Uma amiga dele havia adquirido um número de rifa cujo prêmio era um carro popular. No calor da empolgação, e talvez sem medir o alcance do que dizia, virou-se para uma conhecida e declarou: — Se eu for sorteada, o carro é teu!

A frase escapou dos lábios com leveza, como um gesto afetuoso e despretensioso, típico de quem não imagina que a sorte baterá à sua porta. Mas, para surpresa geral, o improvável aconteceu: o número que ela havia comprado foi sorteado.

Foi então que a euforia do prêmio deu lugar a um dilema moral: cumprir ou não a promessa feita num momento de euforia? Ao final, encontraram um meio-termo. A promessa não foi cumprida por completo, mas tampouco foi ignorada. Ainda assim, a história permaneceu — como um convite à reflexão.

Enquanto ouvia Sandro narrar o caso, recordei um episódio bíblico carregado de peso e simbolismo: o do rei Herodes, que, fascinado pela dança da filha de Herodias durante as festividades de seu aniversário, jurou conceder-lhe qualquer desejo.

Instigada pela mãe, a jovem fez um pedido que ecoaria pela história: — Quero a cabeça de João Batista numa bandeja.

Mesmo contrariado, Herodes manteve sua palavra — pois havia prometido diante de muitos. E João Batista, o homem que batizou Jesus, perdeu sua cabeça.
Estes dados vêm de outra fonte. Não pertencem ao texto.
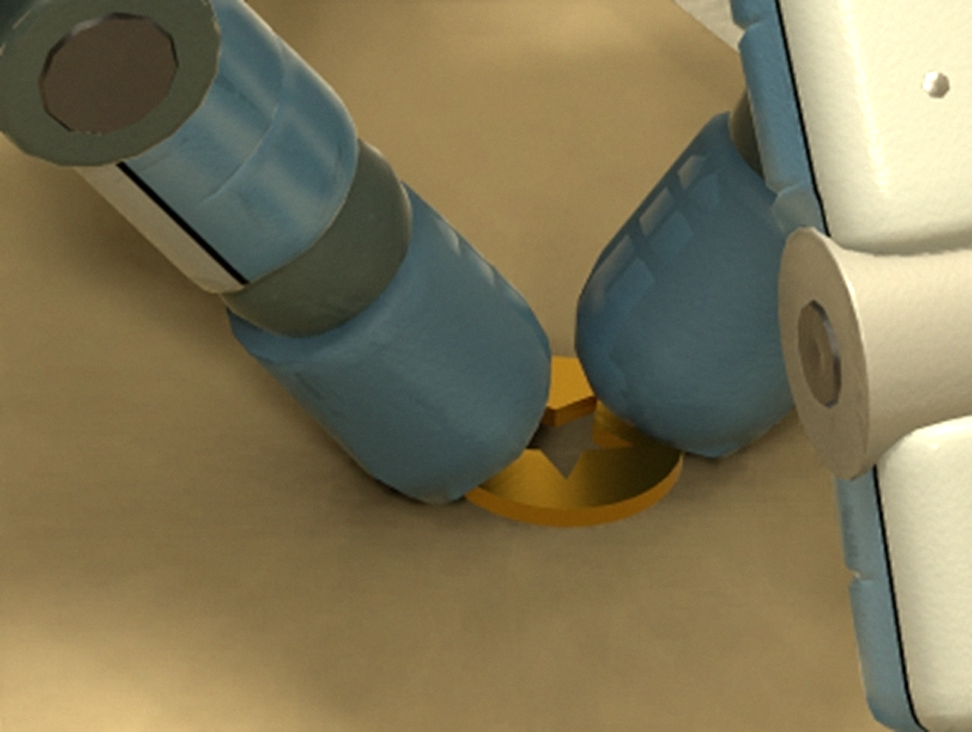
Ambas as histórias, embora distintas em gravidade, convergem em um ponto essencial: prometer não é apenas falar — é selar e, sobretudo, cumprir um compromisso.

A grandeza está justamente em manter o que se disse. E, se há algo que essas histórias nos ensinam, é que palavra dita não deve ser só da boca para fora — é no fio do bigode.